Court Opinion

ID: 5468067
Source: CourtListenerOpinion
Date Created: 2022-01-09 20:08:22.287389+00
Date Added: 2024-06-11T08:33:11.654258
License: Public Domain

Edwards, Justice.
The assignment which is set forth in the complaint in this action, is alleged to be fraudulent and void, as against creditors, because it authorises the assignees to sell and dispose of the assigned property, upon such terms and conditions as in their judgment shall appear best and most for the interests of all the parties concerned.

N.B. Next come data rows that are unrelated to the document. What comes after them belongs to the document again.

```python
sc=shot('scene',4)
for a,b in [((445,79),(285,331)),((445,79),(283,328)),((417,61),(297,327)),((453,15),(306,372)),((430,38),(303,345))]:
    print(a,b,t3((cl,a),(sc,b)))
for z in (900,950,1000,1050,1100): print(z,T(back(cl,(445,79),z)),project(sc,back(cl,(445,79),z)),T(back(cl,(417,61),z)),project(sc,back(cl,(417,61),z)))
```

In all cases the best interest, both of.the assignor and of the creditors undoubtedly is; not that the property shall be sacrificed at once, and at all hazards, but that it shall be converted into money with all practicable dispatch, according to the circumstances of the case, and that it shall be sold for the highest price. But in order thus to promote the best interest of all parties concerned, the assignees must exercise their judgment. They are bound to do so. And the provision which is objected to merely authorizes them to do what the law imposes upon them as *415a duty. Upon what principle then, either of law or of morals, can it be said that such a provision must of itself render an assignment fraudulent and void as against creditors? It is a provision which has been inserted in voluntary assignments for years, and until recently no one has thought of raising a question upon it. It is said, however, that it comes within the spirit of the decision in the case of Nicholson vs. Leavitt, in the Court of Appeals. The reason of that decision, as expressed in the opinion to which I have been referred, is, that it gives an absolute right to the assignee to sell upon credit, which can not be controlled by any proceedings which the creditors may institute; or, in other words, that the courts can not, upon the application of creditors, compel the assignee to convert the property into money at once, if they should deem it for the interest of creditors to do so. But that reason does not apply to the provison in question; for the court have as much power to control the assignee in the discharge of his duty as they would have if no such provision had been inserted in the assignment.
I think that the assignment is not fraudulent and void as against creditors, and that the defendants are entitled to judgment.